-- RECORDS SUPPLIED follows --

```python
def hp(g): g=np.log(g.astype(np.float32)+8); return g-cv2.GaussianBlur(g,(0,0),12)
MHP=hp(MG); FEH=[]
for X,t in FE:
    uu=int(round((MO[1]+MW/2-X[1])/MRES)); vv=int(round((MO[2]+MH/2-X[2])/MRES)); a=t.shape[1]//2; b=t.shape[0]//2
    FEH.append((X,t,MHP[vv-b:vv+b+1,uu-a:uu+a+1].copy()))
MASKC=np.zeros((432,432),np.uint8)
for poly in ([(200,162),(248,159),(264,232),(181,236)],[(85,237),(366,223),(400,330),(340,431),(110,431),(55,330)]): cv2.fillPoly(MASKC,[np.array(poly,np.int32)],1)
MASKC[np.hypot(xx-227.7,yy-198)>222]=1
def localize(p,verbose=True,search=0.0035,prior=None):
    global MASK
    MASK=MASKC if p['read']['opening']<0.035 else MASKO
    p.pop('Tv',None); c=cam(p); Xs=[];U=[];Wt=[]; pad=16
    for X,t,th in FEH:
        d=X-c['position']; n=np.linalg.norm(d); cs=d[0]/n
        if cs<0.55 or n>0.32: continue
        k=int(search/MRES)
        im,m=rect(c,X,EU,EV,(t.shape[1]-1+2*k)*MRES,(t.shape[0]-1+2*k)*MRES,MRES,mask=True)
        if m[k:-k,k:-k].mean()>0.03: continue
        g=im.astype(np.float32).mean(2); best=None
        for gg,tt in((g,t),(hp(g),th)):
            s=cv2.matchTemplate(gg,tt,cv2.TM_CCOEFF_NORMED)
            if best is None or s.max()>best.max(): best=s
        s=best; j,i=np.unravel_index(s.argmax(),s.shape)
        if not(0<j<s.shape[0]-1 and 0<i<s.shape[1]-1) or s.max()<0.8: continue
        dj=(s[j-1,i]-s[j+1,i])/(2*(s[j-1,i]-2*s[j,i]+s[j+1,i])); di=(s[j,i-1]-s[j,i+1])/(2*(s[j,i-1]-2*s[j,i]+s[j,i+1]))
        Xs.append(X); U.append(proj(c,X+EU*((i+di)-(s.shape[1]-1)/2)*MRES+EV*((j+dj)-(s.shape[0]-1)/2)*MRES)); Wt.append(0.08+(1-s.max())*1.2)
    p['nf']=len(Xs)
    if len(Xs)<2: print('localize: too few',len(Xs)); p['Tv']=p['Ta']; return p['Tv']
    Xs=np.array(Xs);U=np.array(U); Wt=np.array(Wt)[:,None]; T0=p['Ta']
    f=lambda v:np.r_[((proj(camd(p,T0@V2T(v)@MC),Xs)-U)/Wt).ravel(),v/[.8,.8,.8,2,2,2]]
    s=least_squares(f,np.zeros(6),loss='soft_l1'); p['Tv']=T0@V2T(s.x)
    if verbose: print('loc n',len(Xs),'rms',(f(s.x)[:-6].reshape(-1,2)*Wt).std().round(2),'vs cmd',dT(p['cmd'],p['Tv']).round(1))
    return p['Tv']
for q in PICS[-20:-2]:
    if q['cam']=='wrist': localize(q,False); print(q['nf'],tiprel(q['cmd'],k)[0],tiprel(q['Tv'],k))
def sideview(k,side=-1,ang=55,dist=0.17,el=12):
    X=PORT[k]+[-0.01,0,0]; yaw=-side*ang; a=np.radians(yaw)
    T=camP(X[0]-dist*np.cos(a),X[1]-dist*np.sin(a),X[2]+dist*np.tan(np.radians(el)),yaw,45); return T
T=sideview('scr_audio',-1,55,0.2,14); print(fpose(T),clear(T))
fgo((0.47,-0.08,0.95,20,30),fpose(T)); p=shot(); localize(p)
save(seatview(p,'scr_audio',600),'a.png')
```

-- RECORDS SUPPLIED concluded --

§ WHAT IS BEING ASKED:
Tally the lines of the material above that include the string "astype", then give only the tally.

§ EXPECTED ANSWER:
2